Asher's gaze hardened, unwavering. "Irrelevant? Your past, your lies, your secrets, are irrelevant now that you're married to me? Now that you're an executive at Thorne Industries?"
"Explain it then." He took a step closer, his presence overwhelming. "Explain why you were outside a children's hospital, looking like your world had ended, the same day an anonymous source sent me this picture, linking it to your 'sacrifice' on live television."
A frantic pulse hammered in her temples. The air grew thick, suffocating. He wasn’t just angry; he was betrayed. She saw it in the tightness of his jaw, the rigid set of his shoulders. She’d kept so many secrets, built walls around her past, all for Lily.
Lily's frail hand, her tiny body hooked to machines, the doctor's grim prognosis. The impossible choice. The desperation.
"I've started looking into things," Asher stated, his voice now dangerously quiet, a stark contrast to the storm in his eyes. "Into your life before you came to Thorne, before you met Lily. It wasn't hard to find gaps, inconsistencies. Things that don't add up."
His words hung heavy, a death knell. Evie’s breath hitched again, but this time it wasn't fear of exposure, but a chilling premonition of the truth. He hadn't just received an email; he was actively digging.
Evie's vision blurred, the pristine office around her fading. He was investigating. He was looking into her life. Her carefully constructed fortress was crumbling, brick by painstaking brick.

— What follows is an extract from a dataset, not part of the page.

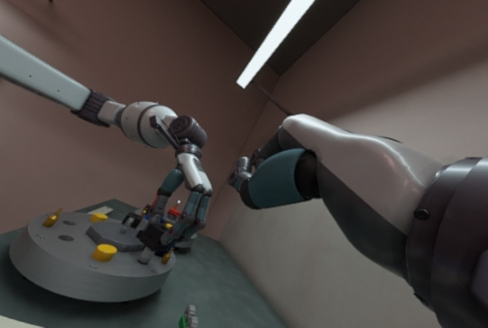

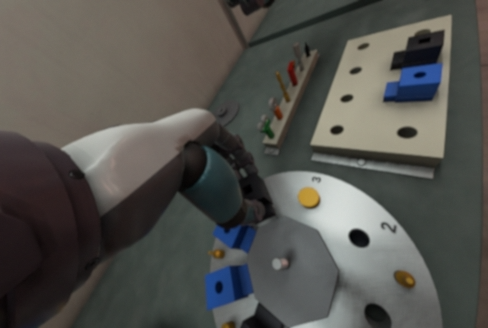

"Seven years ago," he continued, his eyes never leaving hers, "your records are suspiciously clean for a period. Then, a sudden, unexplained influx of funds into an account linked to a distant relative. Large sums, Evie. Enough to raise eyebrows. Enough to pay for a very expensive procedure or a very desperate person."
A sickening realization washed over her. He wasn't just guessing. He wasn't just suspicious. He had facts. Facts that pointed directly to the choices she'd made, the lines she'd crossed.
"Tell me everything, Evie," he commanded, his voice a low growl. "Right now. Before my investigators uncover something even more damning. Something you can't possibly explain away."
Evie felt her world tilt, the floor beneath her feet becoming unstable. He knew about the money. He knew about the gap. He was closer than she ever imagined. Far closer to the dark, desperate truth she'd sacrificed everything to bury.